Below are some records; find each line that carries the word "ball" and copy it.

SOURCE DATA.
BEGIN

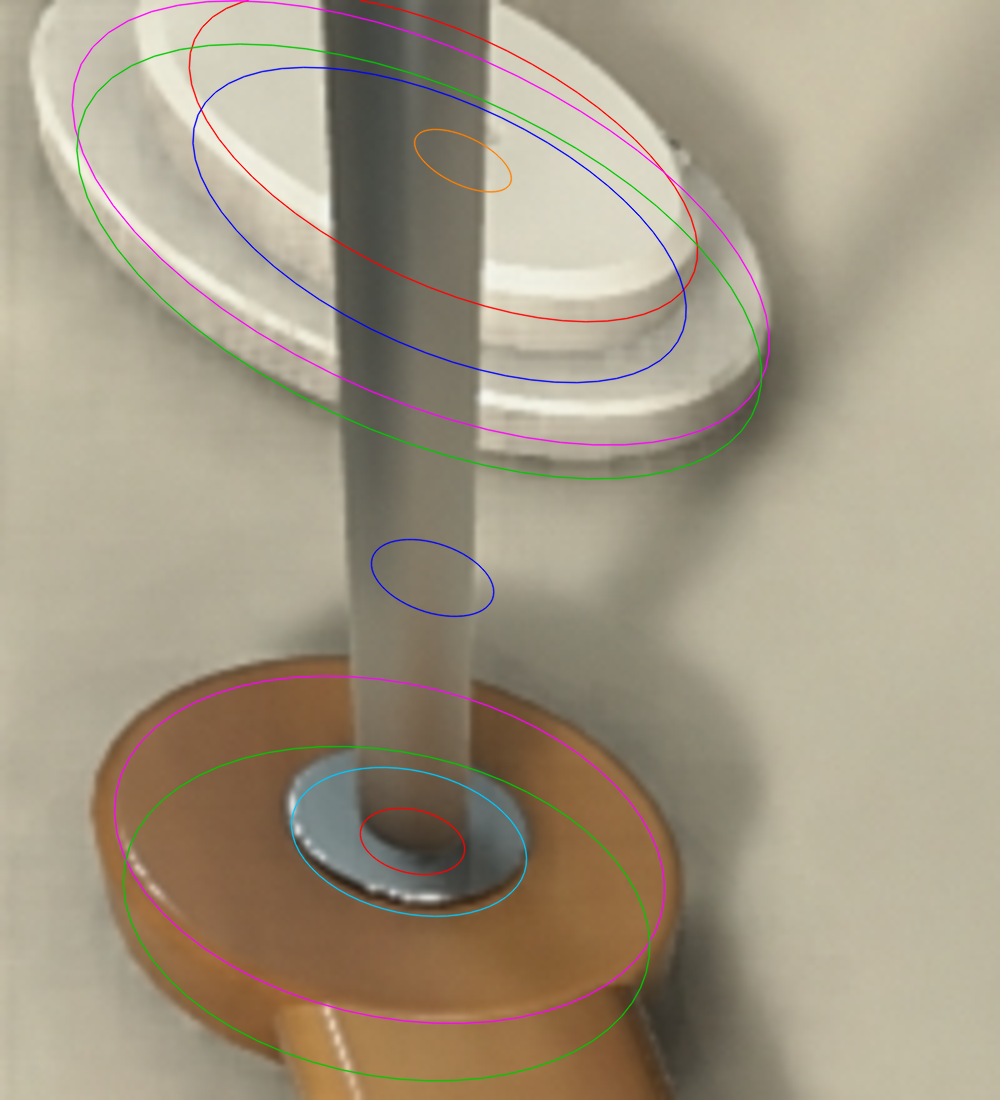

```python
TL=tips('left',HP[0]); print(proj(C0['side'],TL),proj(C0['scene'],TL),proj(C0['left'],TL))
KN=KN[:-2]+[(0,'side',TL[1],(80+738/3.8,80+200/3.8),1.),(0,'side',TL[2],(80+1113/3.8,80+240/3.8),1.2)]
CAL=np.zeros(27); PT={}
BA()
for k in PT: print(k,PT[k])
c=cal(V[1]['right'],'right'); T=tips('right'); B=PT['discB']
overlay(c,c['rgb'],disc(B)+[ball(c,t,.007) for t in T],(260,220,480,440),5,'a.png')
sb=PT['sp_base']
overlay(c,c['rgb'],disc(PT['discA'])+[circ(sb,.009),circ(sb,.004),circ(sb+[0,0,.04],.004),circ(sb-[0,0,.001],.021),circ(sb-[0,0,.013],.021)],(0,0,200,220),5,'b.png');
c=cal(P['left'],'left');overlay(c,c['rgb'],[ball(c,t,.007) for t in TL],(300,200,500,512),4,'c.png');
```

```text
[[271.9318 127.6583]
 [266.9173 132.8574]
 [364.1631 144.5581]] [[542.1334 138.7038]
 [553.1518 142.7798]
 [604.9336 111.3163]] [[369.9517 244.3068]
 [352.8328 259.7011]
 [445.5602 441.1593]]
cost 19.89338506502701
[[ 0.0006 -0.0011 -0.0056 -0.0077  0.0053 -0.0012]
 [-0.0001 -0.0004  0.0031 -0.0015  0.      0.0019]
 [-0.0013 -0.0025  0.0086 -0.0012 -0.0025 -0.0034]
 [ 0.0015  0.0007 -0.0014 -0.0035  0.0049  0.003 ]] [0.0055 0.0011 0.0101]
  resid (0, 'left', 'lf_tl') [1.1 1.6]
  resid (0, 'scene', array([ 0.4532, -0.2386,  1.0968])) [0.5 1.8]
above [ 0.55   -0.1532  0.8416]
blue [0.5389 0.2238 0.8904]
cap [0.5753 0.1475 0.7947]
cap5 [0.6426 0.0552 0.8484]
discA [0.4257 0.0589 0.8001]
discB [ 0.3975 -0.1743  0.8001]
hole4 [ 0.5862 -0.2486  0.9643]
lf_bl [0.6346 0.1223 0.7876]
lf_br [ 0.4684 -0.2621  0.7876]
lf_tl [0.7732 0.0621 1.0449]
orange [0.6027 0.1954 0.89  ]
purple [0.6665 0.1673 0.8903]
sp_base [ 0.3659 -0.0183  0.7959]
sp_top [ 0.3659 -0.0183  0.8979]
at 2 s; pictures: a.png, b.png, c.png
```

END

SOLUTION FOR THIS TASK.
overlay(c,c['rgb'],disc(B)+[ball(c,t,.007) for t in T],(260,220,480,440),5,'a.png')
c=cal(P['left'],'left');overlay(c,c['rgb'],[ball(c,t,.007) for t in TL],(300,200,500,512),4,'c.png');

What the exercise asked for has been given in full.